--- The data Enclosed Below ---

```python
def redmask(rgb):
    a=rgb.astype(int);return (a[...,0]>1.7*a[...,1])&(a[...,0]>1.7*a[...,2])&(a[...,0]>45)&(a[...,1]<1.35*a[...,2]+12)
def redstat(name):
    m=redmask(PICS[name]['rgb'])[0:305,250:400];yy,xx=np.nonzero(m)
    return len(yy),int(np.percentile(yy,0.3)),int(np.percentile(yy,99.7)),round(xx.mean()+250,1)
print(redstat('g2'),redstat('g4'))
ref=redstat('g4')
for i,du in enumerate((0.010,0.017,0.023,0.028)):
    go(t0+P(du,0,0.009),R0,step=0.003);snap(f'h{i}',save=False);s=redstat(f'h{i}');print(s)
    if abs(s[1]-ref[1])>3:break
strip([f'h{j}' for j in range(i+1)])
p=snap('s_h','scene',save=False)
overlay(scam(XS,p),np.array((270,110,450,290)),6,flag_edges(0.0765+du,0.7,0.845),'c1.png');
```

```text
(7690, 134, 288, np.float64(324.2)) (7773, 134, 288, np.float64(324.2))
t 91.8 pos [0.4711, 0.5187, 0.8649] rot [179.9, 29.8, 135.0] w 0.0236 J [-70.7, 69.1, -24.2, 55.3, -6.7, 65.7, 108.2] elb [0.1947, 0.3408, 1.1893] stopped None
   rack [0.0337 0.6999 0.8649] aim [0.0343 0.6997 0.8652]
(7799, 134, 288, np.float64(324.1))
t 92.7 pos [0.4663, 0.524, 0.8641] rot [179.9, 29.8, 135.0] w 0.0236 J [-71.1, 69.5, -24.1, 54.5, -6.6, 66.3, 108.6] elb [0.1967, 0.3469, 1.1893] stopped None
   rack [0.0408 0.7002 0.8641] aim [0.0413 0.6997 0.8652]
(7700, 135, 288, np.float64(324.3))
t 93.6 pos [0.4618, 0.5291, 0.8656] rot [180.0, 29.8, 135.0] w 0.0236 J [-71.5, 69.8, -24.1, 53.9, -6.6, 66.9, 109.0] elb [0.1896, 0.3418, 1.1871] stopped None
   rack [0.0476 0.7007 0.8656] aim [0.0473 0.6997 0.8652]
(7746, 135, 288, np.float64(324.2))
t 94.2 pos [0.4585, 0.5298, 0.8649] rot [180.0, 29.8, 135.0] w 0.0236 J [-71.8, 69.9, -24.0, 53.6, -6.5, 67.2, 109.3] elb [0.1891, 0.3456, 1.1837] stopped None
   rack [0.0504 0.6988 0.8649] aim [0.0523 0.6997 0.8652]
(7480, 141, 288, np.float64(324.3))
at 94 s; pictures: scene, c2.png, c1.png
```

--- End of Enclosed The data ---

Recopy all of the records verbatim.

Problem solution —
```python
def redmask(rgb):
    a=rgb.astype(int);return (a[...,0]>1.7*a[...,1])&(a[...,0]>1.7*a[...,2])&(a[...,0]>45)&(a[...,1]<1.35*a[...,2]+12)
def redstat(name):
    m=redmask(PICS[name]['rgb'])[0:305,250:400];yy,xx=np.nonzero(m)
    return len(yy),int(np.percentile(yy,0.3)),int(np.percentile(yy,99.7)),round(xx.mean()+250,1)
print(redstat('g2'),redstat('g4'))
ref=redstat('g4')
for i,du in enumerate((0.010,0.017,0.023,0.028)):
    go(t0+P(du,0,0.009),R0,step=0.003);snap(f'h{i}',save=False);s=redstat(f'h{i}');print(s)
    if abs(s[1]-ref[1])>3:break
strip([f'h{j}' for j in range(i+1)])
p=snap('s_h','scene',save=False)
overlay(scam(XS,p),np.array((270,110,450,290)),6,flag_edges(0.0765+du,0.7,0.845),'c1.png');
```

```text
(7690, 134, 288, np.float64(324.2)) (7773, 134, 288, np.float64(324.2))
t 91.8 pos [0.4711, 0.5187, 0.8649] rot [179.9, 29.8, 135.0] w 0.0236 J [-70.7, 69.1, -24.2, 55.3, -6.7, 65.7, 108.2] elb [0.1947, 0.3408, 1.1893] stopped None
   rack [0.0337 0.6999 0.8649] aim [0.0343 0.6997 0.8652]
(7799, 134, 288, np.float64(324.1))
t 92.7 pos [0.4663, 0.524, 0.8641] rot [179.9, 29.8, 135.0] w 0.0236 J [-71.1, 69.5, -24.1, 54.5, -6.6, 66.3, 108.6] elb [0.1967, 0.3469, 1.1893] stopped None
   rack [0.0408 0.7002 0.8641] aim [0.0413 0.6997 0.8652]
(7700, 135, 288, np.float64(324.3))
t 93.6 pos [0.4618, 0.5291, 0.8656] rot [180.0, 29.8, 135.0] w 0.0236 J [-71.5, 69.8, -24.1, 53.9, -6.6, 66.9, 109.0] elb [0.1896, 0.3418, 1.1871] stopped None
   rack [0.0476 0.7007 0.8656] aim [0.0473 0.6997 0.8652]
(7746, 135, 288, np.float64(324.2))
t 94.2 pos [0.4585, 0.5298, 0.8649] rot [180.0, 29.8, 135.0] w 0.0236 J [-71.8, 69.9, -24.0, 53.6, -6.5, 67.2, 109.3] elb [0.1891, 0.3456, 1.1837] stopped None
   rack [0.0504 0.6988 0.8649] aim [0.0523 0.6997 0.8652]
(7480, 141, 288, np.float64(324.3))
at 94 s; pictures: scene, c2.png, c1.png
```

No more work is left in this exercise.